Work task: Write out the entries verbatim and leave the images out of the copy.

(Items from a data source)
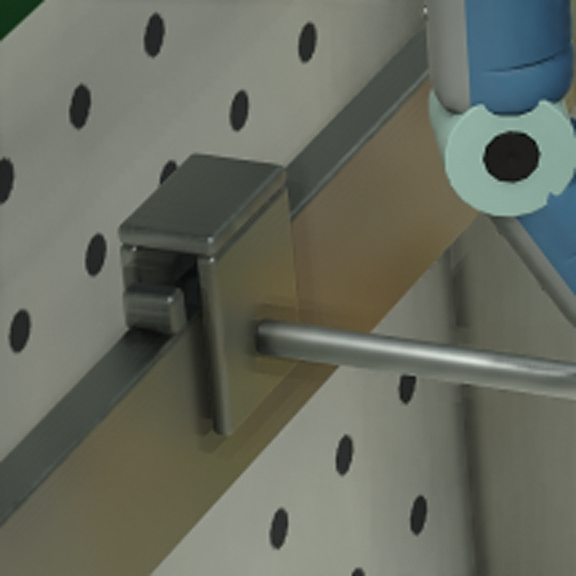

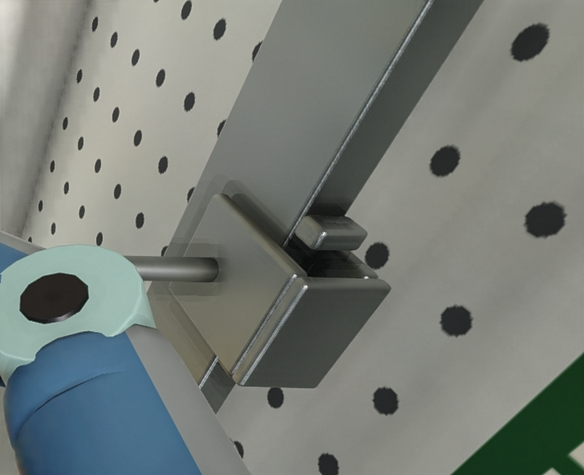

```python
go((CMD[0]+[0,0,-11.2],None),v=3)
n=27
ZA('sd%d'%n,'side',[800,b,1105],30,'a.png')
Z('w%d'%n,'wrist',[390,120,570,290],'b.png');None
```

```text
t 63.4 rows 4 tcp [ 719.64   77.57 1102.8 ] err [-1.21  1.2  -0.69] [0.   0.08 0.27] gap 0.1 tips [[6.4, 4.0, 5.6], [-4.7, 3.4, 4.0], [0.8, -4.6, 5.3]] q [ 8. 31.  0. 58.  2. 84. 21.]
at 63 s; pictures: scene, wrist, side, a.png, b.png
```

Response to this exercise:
```python
go((CMD[0]+[0,0,-11.2],None),v=3)
n=27
ZA('sd%d'%n,'side',[800,b,1105],30,'a.png')
Z('w%d'%n,'wrist',[390,120,570,290],'b.png');None
```

```text
t 63.4 rows 4 tcp [ 719.64   77.57 1102.8 ] err [-1.21  1.2  -0.69] [0.   0.08 0.27] gap 0.1 tips [[6.4, 4.0, 5.6], [-4.7, 3.4, 4.0], [0.8, -4.6, 5.3]] q [ 8. 31.  0. 58.  2. 84. 21.]
at 63 s; pictures: scene, wrist, side, a.png, b.png
```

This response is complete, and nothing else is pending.